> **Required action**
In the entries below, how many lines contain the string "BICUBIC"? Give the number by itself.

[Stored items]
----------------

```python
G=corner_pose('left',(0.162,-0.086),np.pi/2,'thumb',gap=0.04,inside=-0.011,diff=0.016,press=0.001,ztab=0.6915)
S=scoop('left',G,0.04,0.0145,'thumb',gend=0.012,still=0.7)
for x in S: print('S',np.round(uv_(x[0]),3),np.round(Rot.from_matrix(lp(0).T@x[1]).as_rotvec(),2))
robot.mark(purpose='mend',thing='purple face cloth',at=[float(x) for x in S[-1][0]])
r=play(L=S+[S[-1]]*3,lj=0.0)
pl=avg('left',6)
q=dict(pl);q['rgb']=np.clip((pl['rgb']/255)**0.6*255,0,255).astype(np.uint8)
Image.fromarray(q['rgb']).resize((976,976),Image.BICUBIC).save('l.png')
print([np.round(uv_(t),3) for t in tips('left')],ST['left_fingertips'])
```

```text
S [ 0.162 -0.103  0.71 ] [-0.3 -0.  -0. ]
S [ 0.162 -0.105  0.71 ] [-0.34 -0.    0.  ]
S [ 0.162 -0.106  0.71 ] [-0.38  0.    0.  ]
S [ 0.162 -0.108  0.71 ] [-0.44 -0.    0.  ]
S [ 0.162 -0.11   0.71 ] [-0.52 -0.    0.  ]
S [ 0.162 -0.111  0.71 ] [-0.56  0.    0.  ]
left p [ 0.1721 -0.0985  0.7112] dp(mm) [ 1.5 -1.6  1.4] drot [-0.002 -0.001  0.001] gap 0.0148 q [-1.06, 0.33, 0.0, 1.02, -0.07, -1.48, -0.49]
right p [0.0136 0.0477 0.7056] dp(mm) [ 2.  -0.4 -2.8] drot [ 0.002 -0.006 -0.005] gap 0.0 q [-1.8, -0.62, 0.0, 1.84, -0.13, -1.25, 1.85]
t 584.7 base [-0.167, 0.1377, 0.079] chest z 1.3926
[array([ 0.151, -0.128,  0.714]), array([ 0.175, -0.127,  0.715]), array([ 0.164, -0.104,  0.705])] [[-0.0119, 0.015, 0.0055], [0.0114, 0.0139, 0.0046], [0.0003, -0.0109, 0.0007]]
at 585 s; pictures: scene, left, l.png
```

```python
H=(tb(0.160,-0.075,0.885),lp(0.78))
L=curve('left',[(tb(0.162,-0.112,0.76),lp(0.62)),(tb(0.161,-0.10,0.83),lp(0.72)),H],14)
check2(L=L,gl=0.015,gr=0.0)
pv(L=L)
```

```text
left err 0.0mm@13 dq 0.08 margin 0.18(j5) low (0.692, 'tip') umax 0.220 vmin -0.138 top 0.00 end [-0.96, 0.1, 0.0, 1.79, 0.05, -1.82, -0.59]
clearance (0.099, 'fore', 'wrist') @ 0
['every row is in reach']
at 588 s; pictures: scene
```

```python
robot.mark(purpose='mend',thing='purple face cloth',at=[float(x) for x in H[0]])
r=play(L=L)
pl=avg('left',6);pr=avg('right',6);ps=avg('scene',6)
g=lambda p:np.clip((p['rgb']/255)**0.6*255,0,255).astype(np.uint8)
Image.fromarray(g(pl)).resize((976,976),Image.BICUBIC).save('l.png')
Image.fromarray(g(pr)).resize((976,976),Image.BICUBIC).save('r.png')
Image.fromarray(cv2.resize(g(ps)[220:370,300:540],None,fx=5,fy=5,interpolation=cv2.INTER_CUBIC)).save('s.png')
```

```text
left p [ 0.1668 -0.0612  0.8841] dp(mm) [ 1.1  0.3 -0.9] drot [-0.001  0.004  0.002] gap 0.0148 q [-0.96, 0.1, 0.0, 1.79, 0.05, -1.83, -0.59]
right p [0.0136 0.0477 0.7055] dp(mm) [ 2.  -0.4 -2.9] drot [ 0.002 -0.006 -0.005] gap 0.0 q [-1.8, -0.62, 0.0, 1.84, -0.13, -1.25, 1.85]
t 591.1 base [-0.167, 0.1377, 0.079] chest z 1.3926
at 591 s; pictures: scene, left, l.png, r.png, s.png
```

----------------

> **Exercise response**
3